La Jollan and ‘right-to-die’ champion shares movement history


It was in the early 1980s when long-time San Diegan and now-resident of Vi retirement community at La Jolla Village, Faye Girsh, was asked to help a 28-year-old quadriplegic woman die. “She wanted to die by stopping to eat and drink, which was illegal at the time. I evaluated her and found she was a smart, confident lady, not depressed. She just wanted to die.”

As a clinical and forensic psychologist, Girsh assisted the woman at the court trial, which she lost. But that sparked a lifetime of involvement in the “Right-to-Die” movement. In 1986, Girsh organized a Right-to-Die conference, which was sponsored by UC San Diego Medical School, where she met Derek Humphrey, then-president and founder of the Hemlock Society. Girsh went on to start the San Diego chapter of the Hemlock society, over which she still presides.

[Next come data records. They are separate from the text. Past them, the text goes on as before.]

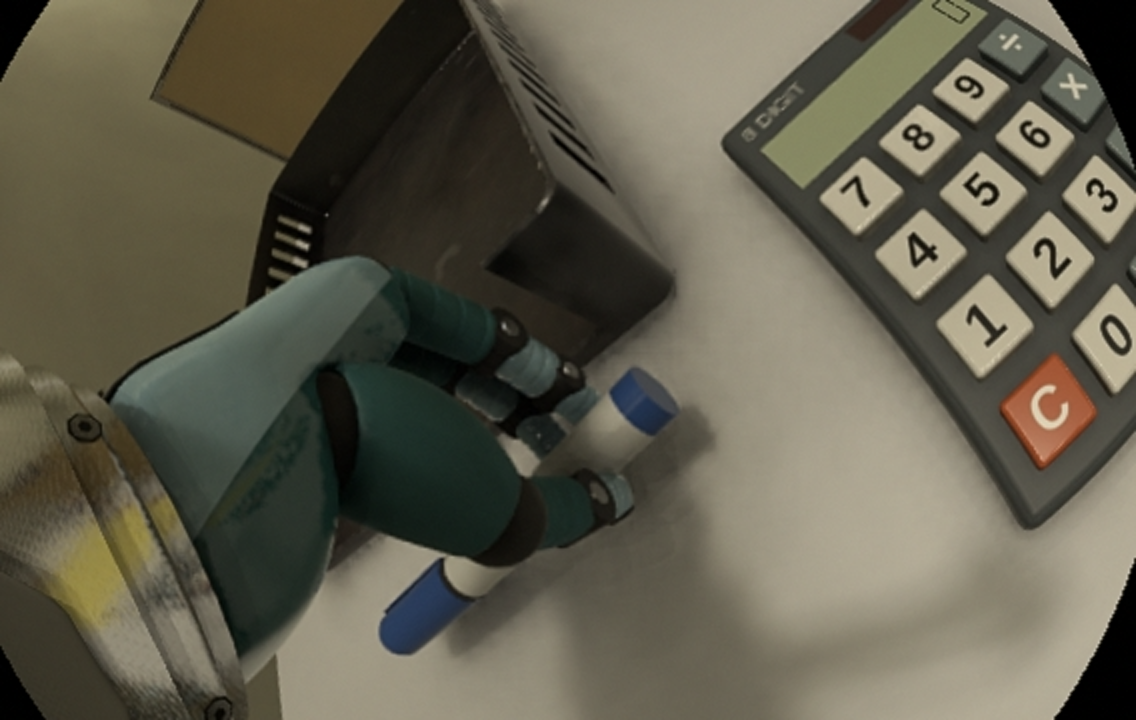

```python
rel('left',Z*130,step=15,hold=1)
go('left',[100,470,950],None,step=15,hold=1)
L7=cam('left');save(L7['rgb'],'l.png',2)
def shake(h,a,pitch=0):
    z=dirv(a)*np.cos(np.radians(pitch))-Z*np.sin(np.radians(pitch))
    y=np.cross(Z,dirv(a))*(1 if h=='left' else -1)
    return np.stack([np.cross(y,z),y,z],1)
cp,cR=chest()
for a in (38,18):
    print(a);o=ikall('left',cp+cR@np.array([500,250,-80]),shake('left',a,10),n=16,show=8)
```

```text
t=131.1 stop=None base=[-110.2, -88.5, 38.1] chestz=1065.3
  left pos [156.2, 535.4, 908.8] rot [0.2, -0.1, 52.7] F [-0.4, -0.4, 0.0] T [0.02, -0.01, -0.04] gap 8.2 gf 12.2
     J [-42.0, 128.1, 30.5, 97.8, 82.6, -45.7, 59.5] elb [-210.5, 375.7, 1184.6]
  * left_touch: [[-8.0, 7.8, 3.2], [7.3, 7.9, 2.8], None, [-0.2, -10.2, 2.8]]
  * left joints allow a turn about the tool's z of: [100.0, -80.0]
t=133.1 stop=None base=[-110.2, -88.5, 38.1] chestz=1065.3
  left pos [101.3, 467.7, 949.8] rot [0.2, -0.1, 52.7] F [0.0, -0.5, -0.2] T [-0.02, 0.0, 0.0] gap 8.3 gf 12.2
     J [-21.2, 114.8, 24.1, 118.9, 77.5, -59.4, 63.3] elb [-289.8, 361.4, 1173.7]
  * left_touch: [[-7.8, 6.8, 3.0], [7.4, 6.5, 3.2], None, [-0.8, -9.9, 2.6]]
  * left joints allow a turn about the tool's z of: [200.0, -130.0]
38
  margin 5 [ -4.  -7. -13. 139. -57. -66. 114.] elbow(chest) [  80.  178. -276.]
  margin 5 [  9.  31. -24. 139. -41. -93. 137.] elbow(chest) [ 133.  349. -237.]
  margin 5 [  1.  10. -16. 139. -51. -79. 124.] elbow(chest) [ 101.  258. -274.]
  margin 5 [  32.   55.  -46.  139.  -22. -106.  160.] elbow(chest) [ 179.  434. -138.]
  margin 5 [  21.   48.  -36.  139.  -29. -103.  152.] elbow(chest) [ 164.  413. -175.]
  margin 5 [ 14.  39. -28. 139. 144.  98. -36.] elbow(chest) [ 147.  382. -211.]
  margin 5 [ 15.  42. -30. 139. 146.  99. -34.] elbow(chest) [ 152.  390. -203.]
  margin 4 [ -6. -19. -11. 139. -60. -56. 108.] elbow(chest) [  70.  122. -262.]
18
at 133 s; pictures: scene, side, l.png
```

Girsh, who before beginning her path in the Right-to-Die movement was a civil rights activist, said her motivation always was the “injustice” behind denying a person the right to decide how they want to die. “Many people do it themselves, use violent methods (to end their lives) because their suffering is so great, and that just seems to me to be horribly unjust,” she explained.

By the time she started the Hemlock Society of San Diego, it was legal in California to refuse all treatments other than food and water. A person could indicate in a living will, which treatments and when to refuse them, and appoint a representative to speak for them in case they couldn’t do it for themselves.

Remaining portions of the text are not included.